Ridolfo del Ghirlandaio: the Renaissance propaganda in Palazzo Vecchio
The Chapel of the Priors in the Palazzo Vecchio, in Florence, is a mixture of art, form and information, architecture and ethics. And it is an example of how all these categories, in the art of the past, were not disconnected from reality, but closely related to politics, to the good governance of the city, to the moral and spiritual principles that were to guide administrators.
Gonfaloniere Piero Soderini commissioned Baccio d’Agnolo to build the chapel at the time of the first Republic in 1511, though building work continued after the return of the Medici in 1512. Ridolfo del Ghirlandaio, son of the better known Domenico, decorated it with religious themes, scrolls, Florentine emblems and ornamental motifs on a gold background imitating mosaic work.
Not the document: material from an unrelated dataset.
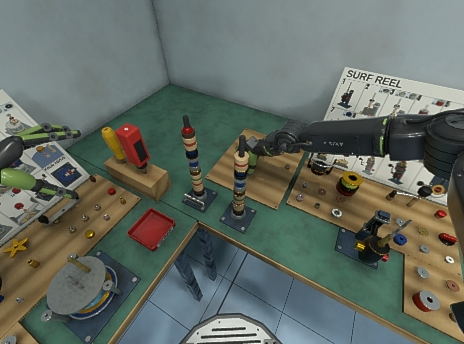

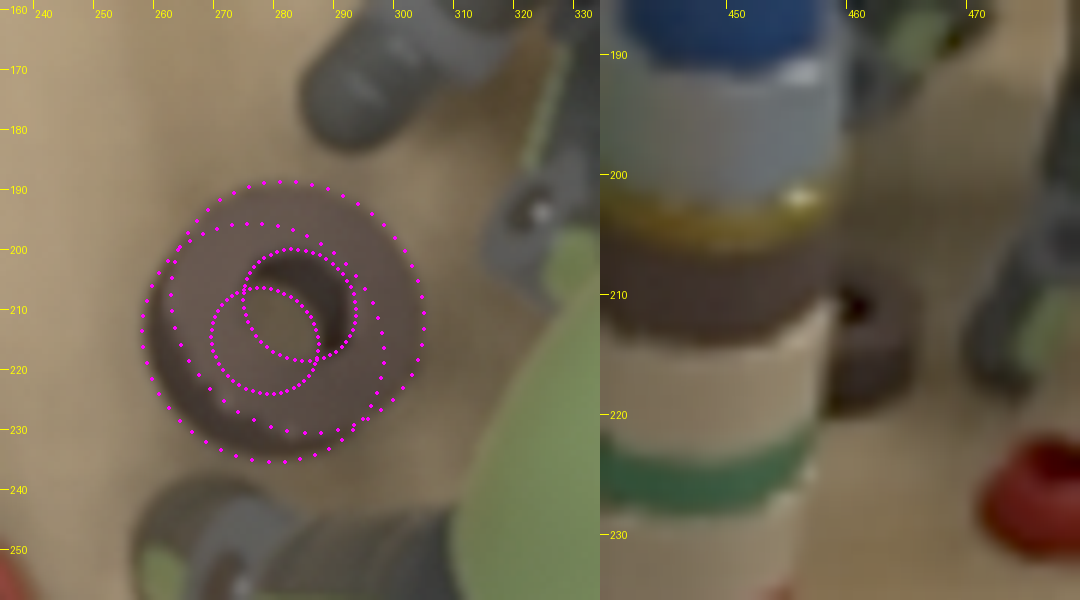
The vaults echo the ceiling of Raphael’s Stanza della Segnatura in the Vatican. Thirty-two Latin inscriptions from the Bible and Classical or early Christian writers declaim the moral and religious principles that were supposed to guide the decisions of the government officials who gathered here to pray. The chapel was also home to Treasury of the Signoria’s archives and the most treasured possessions, including the famous Digest of Justinian codex (533), which was removed from the city of Pisa and is kept, along with a rare Greek evangelistary (9th century), in the aumbry on the right of the altar, as recorded by an inscription in the grille painted on the aumbry doors (now in the Biblioteca Medicea Laurenziana in Florence).